Bitcoin miner Canaan reported a fall in the third-quarter results with revenue seeing a fall of 25.8% from the year-ago quarter.
Non-GAAP net income for the quarter was $23.4 million, a decrease of 71.7% from the same period in 2021. The company’s revenue for Q3 2022 was $137.5 million.
However, mining revenue in Q3 2022 was $8.7 million, representing an increase of 1,002.7% versus Q3 2021.
Chairman and CEO Nangeng Zhang said:
“The negative market dynamics have significantly hindered bitcoin miners’ revenues and cash flows. As miners are forced to cut their demand for computing power, we had to adjust down our selling price in response”
In the same vein, CFO James Jin Cheng asserts that the market conditions are expected to continue deteriorating in the next two quarters because of bitcoin’s downward trajectory, rising energy prices, and miners under increasing cash pressure.

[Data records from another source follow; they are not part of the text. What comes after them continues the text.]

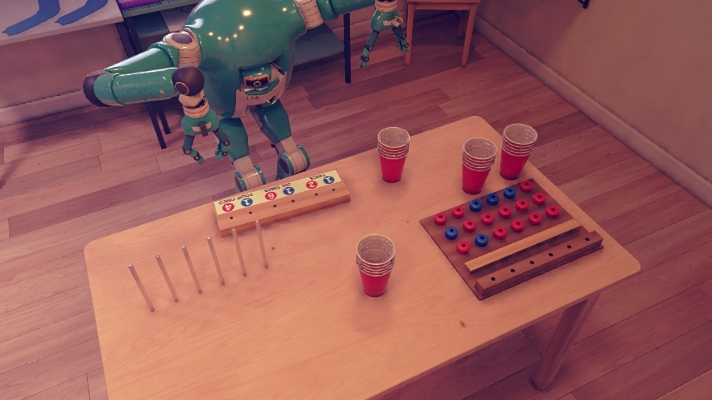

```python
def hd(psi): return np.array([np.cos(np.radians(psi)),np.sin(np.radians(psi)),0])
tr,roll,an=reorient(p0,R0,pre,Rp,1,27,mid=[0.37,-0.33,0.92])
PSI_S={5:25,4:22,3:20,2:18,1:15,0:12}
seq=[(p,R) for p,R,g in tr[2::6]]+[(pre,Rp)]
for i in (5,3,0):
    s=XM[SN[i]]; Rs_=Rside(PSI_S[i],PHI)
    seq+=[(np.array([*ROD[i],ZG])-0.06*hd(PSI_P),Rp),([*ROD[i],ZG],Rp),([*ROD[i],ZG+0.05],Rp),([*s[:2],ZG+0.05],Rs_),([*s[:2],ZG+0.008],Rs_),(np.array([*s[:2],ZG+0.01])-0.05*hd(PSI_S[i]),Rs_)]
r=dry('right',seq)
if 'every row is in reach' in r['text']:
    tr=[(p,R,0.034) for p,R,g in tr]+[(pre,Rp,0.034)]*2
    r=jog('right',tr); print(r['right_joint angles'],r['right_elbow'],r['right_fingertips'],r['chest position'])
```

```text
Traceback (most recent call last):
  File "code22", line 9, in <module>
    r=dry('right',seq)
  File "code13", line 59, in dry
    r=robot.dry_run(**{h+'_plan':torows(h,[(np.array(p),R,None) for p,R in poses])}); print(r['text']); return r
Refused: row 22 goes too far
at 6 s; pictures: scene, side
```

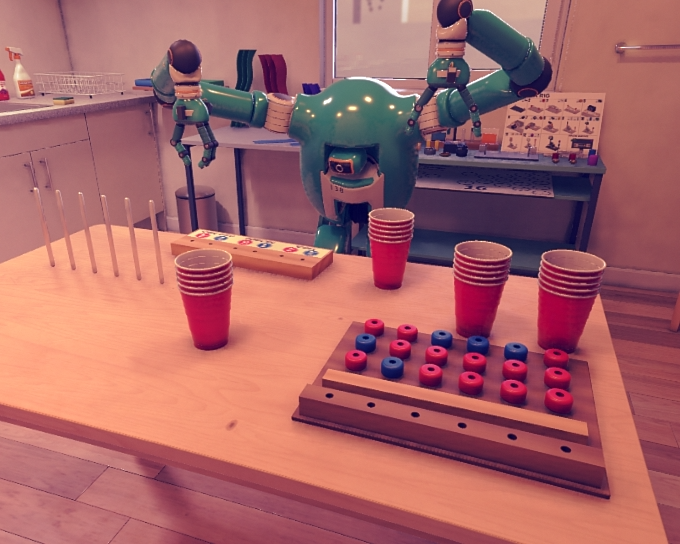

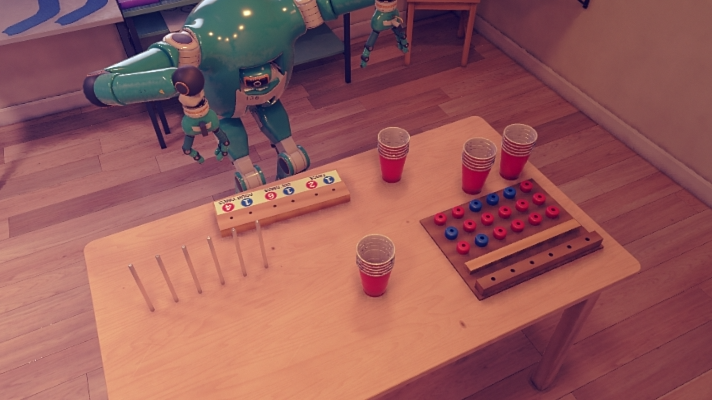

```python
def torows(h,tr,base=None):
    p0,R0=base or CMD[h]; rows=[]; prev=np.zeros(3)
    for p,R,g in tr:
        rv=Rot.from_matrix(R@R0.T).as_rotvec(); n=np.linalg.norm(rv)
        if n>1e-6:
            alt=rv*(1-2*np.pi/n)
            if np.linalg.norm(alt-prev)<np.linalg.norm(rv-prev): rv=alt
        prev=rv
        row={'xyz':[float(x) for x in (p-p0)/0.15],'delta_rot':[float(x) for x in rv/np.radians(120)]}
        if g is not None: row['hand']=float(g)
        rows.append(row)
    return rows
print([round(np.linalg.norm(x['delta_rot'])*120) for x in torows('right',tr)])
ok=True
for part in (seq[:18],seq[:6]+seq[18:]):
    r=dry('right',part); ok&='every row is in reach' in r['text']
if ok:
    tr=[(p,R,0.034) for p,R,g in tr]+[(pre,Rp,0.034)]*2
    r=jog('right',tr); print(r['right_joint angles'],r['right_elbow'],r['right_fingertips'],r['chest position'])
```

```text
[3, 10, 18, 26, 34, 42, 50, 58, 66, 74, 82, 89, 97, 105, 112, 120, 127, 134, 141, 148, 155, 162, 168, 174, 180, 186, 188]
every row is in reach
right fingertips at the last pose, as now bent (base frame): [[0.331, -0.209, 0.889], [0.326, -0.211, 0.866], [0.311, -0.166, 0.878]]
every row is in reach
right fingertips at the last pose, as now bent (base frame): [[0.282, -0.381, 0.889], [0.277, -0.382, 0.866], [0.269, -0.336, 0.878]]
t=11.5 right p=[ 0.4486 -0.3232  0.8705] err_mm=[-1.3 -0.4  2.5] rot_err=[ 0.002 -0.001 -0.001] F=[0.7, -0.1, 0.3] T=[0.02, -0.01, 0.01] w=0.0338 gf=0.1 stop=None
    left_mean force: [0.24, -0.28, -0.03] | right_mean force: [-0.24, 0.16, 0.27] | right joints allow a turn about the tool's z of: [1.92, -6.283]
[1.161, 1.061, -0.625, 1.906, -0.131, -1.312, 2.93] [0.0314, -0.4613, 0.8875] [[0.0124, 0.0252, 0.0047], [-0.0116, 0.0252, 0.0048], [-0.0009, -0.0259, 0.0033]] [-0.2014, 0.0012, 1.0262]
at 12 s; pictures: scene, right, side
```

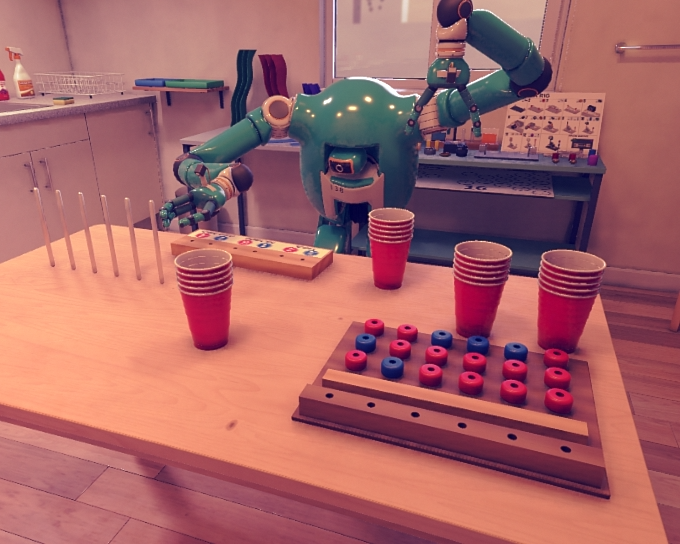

Canaan will, however, tighten its cash management to capture more opportunities when the market recovers, says Cheng.
Plans for Expansion
The company plans to expand despite Canaan’s latest financial report showing a downward trend. Canaan will continue to expand its research and development projects and mining operations worldwide. Zhang said:
“[A]s part of our ongoing effort to strengthen our research and development capabilities, we are expanding our Singapore headquarters with promising local research and development talents to help support our business on a global scale. In addition, we have expanded our mining business by tapping into the U.S. to optimize the allocation of our mining machines. “
However, Zhang maintains that they are facing a very challenging industry period as the “bitcoin price is sinking to lows the market has not seen in two years.”